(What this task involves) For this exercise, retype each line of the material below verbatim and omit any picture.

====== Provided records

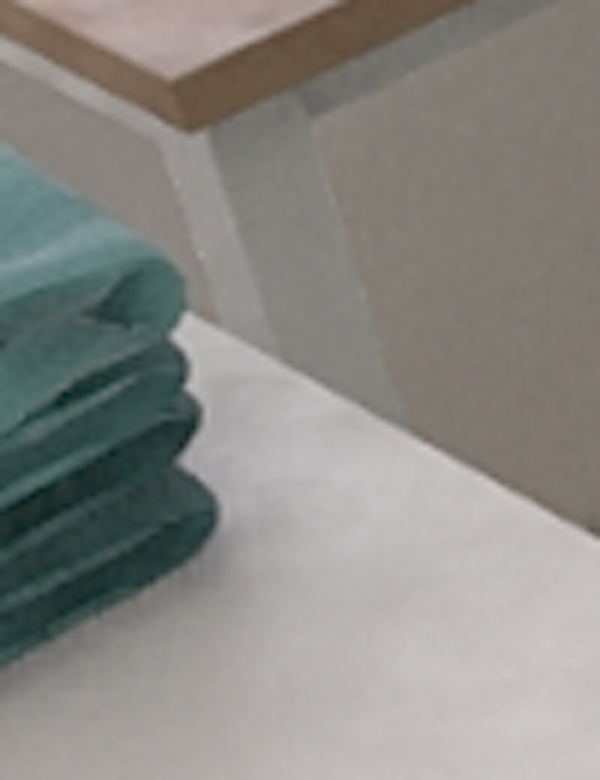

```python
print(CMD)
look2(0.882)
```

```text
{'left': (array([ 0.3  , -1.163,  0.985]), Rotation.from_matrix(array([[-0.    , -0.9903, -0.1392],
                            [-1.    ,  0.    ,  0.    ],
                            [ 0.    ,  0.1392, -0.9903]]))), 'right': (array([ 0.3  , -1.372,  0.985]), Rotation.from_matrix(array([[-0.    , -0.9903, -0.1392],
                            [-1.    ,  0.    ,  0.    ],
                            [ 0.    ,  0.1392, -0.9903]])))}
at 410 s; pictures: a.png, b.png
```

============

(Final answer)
```python
print(CMD)
look2(0.882)
```

```text
{'left': (array([ 0.3  , -1.163,  0.985]), Rotation.from_matrix(array([[-0.    , -0.9903, -0.1392],
                            [-1.    ,  0.    ,  0.    ],
                            [ 0.    ,  0.1392, -0.9903]]))), 'right': (array([ 0.3  , -1.372,  0.985]), Rotation.from_matrix(array([[-0.    , -0.9903, -0.1392],
                            [-1.    ,  0.    ,  0.    ],
                            [ 0.    ,  0.1392, -0.9903]])))}
at 410 s; pictures: a.png, b.png
```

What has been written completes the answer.